Matt Fowler of IGN gave the episode a mixed to positive review, saying, "There's also the problem of having an awesome gimmick or premise that doesn't really come with a satisfying ending or answer. Because that happens too. In fact, Lost springs to mind." He then expressed his thoughts on the introduction of a large ensemble cast, saying, "It's a hard balance, of course, to introduce us to a large ensemble in a pilot episode, especially on a show like this where you also don't want to take too much away from the big event that's going down. But as we've seen with other sci-fi shows in the past, strange and annoying characters who, for whatever reason, aren't reacting to the big, world-changing event like everyone else become almost instantly un-watchable." He concludes by saying: "I'd say, for those looking for the closest thing to a Lost-surrogate, Under the Dome is your play. It's smartly done paranoia." Rob Sheffield of Rolling Stone also compared the series to Lost, saying "[the series] has both grand narrative scope and the small-bore detail that networks haven't succeeded with since Lost ended.

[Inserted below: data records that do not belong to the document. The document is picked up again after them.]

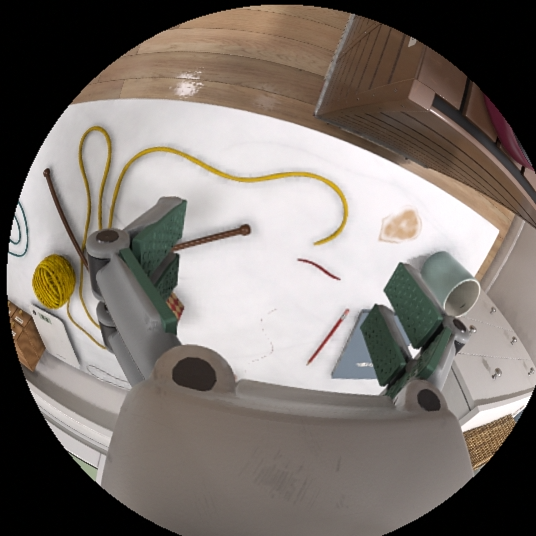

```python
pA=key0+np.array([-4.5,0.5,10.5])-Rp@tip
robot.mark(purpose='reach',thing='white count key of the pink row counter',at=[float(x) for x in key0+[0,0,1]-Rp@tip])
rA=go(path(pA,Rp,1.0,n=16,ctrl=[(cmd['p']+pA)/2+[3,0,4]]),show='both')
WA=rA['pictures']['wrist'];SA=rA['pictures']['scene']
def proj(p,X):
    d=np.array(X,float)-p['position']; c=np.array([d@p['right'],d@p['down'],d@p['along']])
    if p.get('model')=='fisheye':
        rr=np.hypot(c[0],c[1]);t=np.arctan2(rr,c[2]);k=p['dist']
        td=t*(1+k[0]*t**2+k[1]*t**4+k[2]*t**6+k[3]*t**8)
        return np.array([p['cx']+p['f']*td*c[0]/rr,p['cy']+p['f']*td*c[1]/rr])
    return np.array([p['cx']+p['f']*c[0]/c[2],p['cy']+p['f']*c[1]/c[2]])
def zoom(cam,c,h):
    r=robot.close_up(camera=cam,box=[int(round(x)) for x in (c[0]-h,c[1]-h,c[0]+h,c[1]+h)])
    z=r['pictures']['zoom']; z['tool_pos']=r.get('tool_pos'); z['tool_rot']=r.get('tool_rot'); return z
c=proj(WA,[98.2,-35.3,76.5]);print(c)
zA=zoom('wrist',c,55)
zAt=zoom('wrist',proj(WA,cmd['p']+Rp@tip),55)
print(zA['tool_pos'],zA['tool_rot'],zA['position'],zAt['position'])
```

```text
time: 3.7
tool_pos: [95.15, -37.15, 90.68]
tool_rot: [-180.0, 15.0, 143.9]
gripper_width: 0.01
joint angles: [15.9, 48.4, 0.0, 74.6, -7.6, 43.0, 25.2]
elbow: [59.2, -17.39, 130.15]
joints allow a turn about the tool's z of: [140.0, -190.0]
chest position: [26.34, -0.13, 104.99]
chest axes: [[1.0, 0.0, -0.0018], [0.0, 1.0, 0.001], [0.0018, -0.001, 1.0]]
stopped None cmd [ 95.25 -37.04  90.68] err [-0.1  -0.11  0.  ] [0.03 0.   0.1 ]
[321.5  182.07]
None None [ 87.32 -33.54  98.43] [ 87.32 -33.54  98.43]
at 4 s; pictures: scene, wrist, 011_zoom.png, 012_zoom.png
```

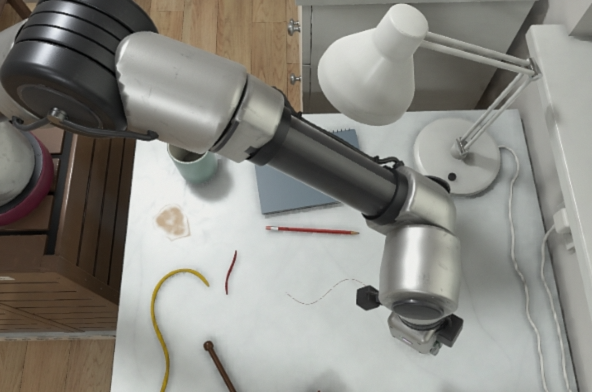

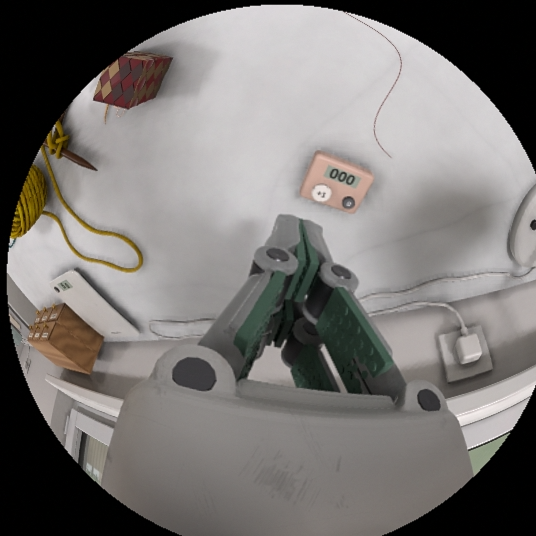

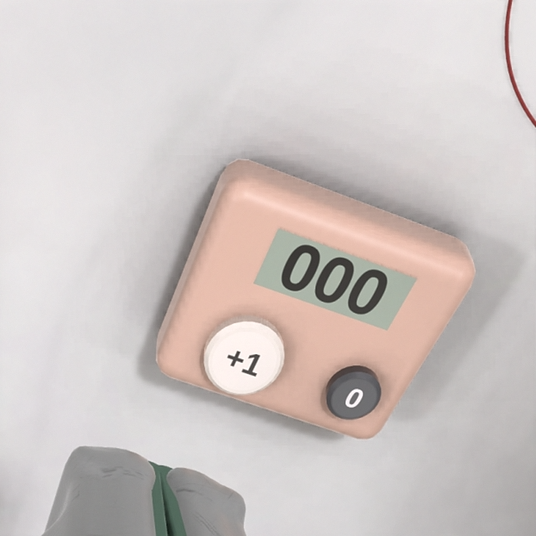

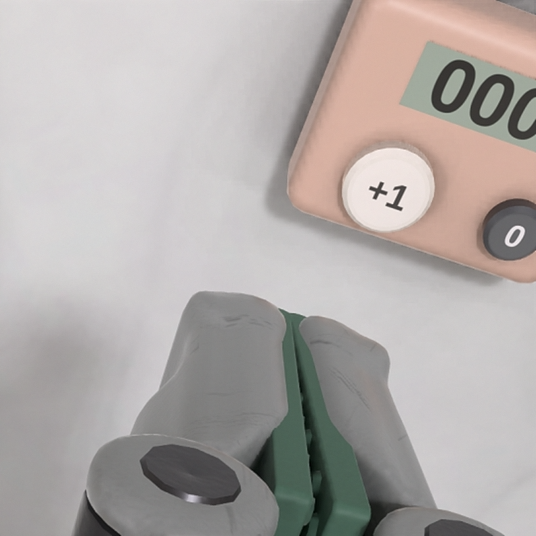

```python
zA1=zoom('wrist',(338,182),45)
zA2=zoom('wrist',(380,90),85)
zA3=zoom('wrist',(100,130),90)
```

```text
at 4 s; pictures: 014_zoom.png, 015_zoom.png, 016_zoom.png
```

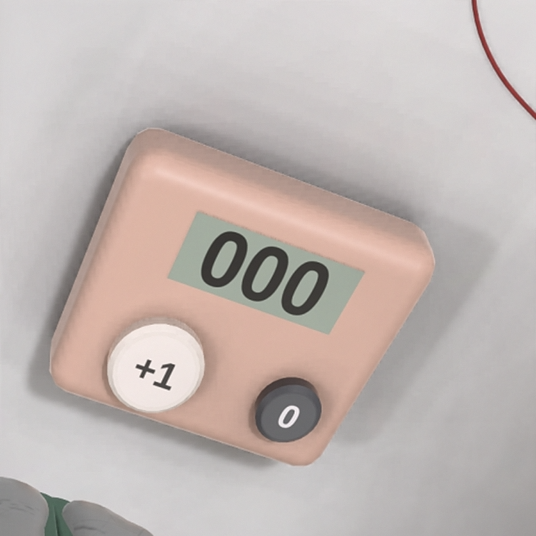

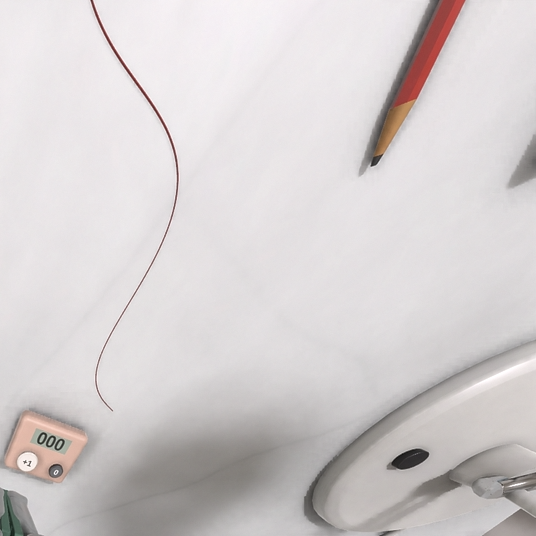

And while the imprimatur of executive producer Steven Spielberg might not be a guarantee (remember Terra Nova?), the production is self-consciously movielike, even opening with a shot swiped straight from Kubrick's 2001."

Mary McNamara of the Los Angeles Times gave the episode a mixed review, saying, "For a story of such wide and possibly allegorical ambitions, the pilot seems in an unnecessary rush to get the party started." She did, however, applaud the character performances, calling them "promising".